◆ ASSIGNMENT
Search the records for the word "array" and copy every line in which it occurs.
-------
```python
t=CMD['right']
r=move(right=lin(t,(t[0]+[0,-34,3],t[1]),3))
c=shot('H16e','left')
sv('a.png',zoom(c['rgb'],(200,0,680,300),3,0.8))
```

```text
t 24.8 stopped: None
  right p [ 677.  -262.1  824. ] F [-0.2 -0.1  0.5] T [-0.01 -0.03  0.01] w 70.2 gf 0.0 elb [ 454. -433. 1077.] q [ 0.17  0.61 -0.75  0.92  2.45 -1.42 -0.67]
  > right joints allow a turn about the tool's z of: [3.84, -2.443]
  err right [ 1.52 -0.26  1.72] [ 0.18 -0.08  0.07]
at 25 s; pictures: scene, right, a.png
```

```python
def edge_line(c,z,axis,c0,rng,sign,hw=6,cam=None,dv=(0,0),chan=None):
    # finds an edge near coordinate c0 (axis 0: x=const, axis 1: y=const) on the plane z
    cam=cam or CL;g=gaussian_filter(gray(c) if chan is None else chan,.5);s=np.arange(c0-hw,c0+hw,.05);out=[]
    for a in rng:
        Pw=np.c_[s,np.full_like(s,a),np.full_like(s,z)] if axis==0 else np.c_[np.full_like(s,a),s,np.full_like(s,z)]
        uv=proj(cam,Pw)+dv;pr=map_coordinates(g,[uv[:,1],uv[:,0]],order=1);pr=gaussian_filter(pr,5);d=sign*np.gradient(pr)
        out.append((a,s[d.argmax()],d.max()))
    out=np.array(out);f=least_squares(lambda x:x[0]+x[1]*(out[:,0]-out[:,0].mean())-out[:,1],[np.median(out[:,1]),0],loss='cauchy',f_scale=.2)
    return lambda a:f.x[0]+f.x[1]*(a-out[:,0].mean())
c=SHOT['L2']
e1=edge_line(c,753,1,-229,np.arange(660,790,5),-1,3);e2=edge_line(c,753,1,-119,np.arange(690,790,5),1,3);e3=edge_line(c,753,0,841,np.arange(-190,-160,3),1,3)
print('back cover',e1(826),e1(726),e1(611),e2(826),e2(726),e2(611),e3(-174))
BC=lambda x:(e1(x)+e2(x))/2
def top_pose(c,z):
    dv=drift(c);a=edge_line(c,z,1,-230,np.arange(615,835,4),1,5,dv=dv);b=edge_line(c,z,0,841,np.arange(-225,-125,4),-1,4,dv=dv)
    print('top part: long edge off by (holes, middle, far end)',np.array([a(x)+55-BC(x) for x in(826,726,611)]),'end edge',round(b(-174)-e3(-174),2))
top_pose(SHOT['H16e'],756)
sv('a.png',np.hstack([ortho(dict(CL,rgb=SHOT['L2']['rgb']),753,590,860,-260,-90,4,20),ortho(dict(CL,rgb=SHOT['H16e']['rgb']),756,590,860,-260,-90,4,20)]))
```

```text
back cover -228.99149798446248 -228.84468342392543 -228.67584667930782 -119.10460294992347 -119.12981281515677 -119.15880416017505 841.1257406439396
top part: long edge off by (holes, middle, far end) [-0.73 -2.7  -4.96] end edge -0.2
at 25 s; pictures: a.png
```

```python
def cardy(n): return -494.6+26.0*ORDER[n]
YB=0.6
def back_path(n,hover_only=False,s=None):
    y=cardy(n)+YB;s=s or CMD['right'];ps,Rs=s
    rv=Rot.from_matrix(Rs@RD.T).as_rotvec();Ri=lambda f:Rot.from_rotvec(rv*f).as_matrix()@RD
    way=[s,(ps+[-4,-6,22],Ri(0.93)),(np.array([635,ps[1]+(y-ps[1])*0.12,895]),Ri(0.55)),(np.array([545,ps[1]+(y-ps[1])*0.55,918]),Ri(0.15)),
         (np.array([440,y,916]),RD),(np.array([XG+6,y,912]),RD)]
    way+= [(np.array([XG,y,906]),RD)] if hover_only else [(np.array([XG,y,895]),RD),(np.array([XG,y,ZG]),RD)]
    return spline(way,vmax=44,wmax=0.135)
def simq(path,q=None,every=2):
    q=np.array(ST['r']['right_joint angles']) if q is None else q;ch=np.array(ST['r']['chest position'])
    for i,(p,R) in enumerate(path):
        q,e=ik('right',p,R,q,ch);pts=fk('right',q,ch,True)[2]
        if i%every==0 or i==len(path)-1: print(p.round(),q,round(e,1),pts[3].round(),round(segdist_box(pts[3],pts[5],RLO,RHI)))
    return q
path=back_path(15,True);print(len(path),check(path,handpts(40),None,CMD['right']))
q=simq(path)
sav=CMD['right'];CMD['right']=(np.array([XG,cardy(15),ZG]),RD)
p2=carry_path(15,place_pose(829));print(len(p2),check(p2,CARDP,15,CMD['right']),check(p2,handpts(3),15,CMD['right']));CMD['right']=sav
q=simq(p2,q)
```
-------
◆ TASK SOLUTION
    out=np.array(out);f=least_squares(lambda x:x[0]+x[1]*(out[:,0]-out[:,0].mean())-out[:,1],[np.median(out[:,1]),0],loss='cauchy',f_scale=.2)
    print('top part: long edge off by (holes, middle, far end)',np.array([a(x)+55-BC(x) for x in(826,726,611)]),'end edge',round(b(-174)-e3(-174),2))
    way=[s,(ps+[-4,-6,22],Ri(0.93)),(np.array([635,ps[1]+(y-ps[1])*0.12,895]),Ri(0.55)),(np.array([545,ps[1]+(y-ps[1])*0.55,918]),Ri(0.15)),
         (np.array([440,y,916]),RD),(np.array([XG+6,y,912]),RD)]
    way+= [(np.array([XG,y,906]),RD)] if hover_only else [(np.array([XG,y,895]),RD),(np.array([XG,y,ZG]),RD)]
    q=np.array(ST['r']['right_joint angles']) if q is None else q;ch=np.array(ST['r']['chest position'])
sav=CMD['right'];CMD['right']=(np.array([XG,cardy(15),ZG]),RD)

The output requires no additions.